Zimbabwean President Robert Mugabe on Thursday ruled out any regime change in his country as he opened his ruling Zanu-PF party congress which is due to renew the party’s top leadership.

The 80-year-old head of state, who has led the southern African country since independence in 1980, said the country had remained unified in the face of attempts by British Prime Minister Tony Blair to effect a regime change through the backing of ”stooge parties”.

Mugabe accuses the former colonial ruler of working with the opposition Movement for Democratic Change (MDC) to illegally remove Zimbabwe’s current government from power.

”Regime change Mr Blair, who are you to talk of regime change in Zimbabwe?” Mugabe asked in his opening address to the Zimbabwe African National Union-Patriotic Front party congress.

”Let there be regime change in Britain, we will not talk about it, but here, never ever.
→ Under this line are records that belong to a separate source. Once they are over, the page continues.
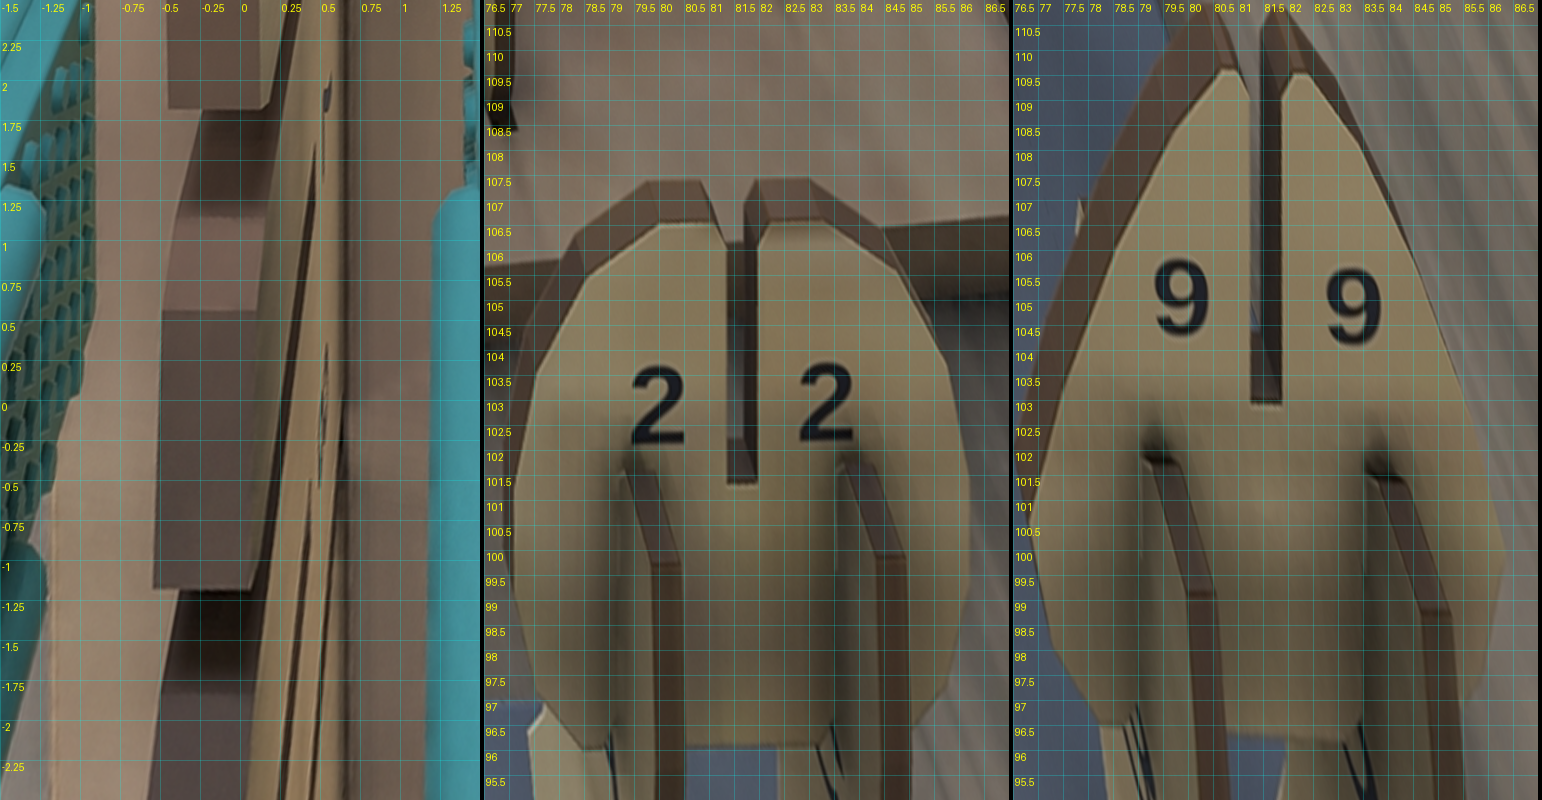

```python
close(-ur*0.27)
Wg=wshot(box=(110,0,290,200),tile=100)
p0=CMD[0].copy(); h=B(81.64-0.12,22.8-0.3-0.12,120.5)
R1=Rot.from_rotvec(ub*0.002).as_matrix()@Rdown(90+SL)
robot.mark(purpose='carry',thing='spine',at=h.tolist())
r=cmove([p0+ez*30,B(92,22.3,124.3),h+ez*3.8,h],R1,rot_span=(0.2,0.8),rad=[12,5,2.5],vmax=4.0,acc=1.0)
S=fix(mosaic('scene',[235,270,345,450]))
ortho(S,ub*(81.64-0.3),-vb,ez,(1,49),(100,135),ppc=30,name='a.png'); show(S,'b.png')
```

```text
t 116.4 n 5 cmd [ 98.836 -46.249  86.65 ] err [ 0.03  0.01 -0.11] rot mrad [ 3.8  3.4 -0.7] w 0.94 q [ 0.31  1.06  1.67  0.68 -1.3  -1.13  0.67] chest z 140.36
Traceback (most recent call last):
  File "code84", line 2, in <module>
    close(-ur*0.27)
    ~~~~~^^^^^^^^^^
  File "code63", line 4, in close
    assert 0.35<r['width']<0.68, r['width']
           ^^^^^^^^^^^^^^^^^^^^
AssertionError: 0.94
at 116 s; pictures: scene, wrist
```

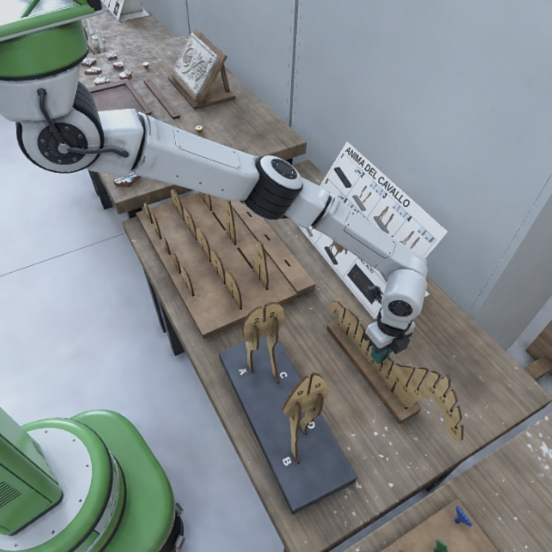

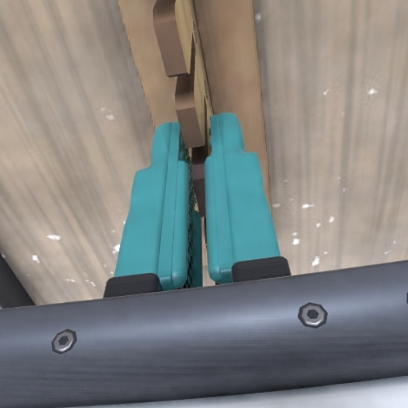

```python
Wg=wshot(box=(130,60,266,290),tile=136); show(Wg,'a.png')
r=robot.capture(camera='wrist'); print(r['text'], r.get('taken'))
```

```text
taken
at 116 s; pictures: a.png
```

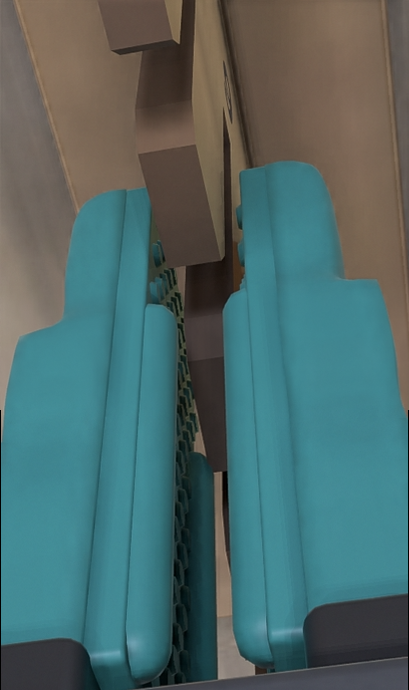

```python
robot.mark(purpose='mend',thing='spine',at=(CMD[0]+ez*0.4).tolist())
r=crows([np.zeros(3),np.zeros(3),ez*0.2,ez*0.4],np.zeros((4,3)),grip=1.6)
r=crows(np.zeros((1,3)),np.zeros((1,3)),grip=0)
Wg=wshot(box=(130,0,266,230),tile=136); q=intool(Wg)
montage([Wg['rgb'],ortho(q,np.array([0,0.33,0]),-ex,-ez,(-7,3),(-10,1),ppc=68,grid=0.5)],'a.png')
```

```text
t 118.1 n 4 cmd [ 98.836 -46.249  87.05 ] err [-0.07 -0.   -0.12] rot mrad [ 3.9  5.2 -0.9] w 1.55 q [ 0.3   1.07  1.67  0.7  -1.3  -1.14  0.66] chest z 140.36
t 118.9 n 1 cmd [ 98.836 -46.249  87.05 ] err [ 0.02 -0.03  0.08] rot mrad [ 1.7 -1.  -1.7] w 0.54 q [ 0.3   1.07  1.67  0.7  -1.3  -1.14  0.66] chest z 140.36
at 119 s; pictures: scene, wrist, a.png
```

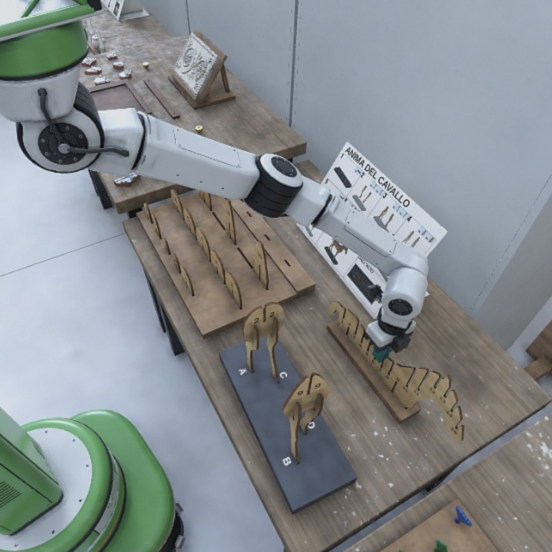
”Zimbabwe is for Zimbabweans and only Zimbabweans can determine who shall rule them or not,” he said to loud applause from party members.

Mugabe spoke to some 9 000 delegates including about 100 foreign visitors from about 20 countries, all of whom gave solidarity messages in support of the long time ruler, his party and government.

The congress, held every five years, will see Mugabe re-elected to run the party until 2009 and is also set to elect a new vice-president, widely held to be the likely successor to Mugabe when his current term expires in 2008.

Vice-President Joseph Msika scoffed at calls for Mugabe to step down from office saying he should continue to rule until he is ”walking with the aid of a walking stick”.

”They say you should leave and give way to others. To us that is a luxury we cannot afford. We don’t know whether God will give us another Mugabe or a traitor who will sell away our country,” said Msika.

Mugabe predicted that the opposition Movement for Democratic Change would not last long, saying ”unity… has continued to energise us even as our external and internal enemies have been vigorously seeking their dream of regime change.

”They come and go, these stooge parties, and just now the way is very clear to the extinction of yet another opposition party.”

”We are proud that we are meeting as a united Zimbabwean party, leading a united Zimbabwean people that believe in themselves,” Mugabe said.

”Our enemies and detractors have failed to destroy this identity, even as they resort to various machinations, including the formation of stooge opposition parties,” he charged.

He slammed MDC leader Morgan Tsvangirai over his European tour to rally support for his party, accusing him of wasting time instead of campaigning back home for next year’s parliamentary elections.

The five-day congress, which is being held in the capital Harare, is expected to choose a woman vice-president for the first time in the country’s 24-year history.

The congress comes a day after six senior ruling party officials were suspended and Information Minister Jonathan Moyo reprimanded for organising a meeting that allegedly aimed to scupper party efforts to elect Water Resources Minister Joyce Mujuru as vice-president.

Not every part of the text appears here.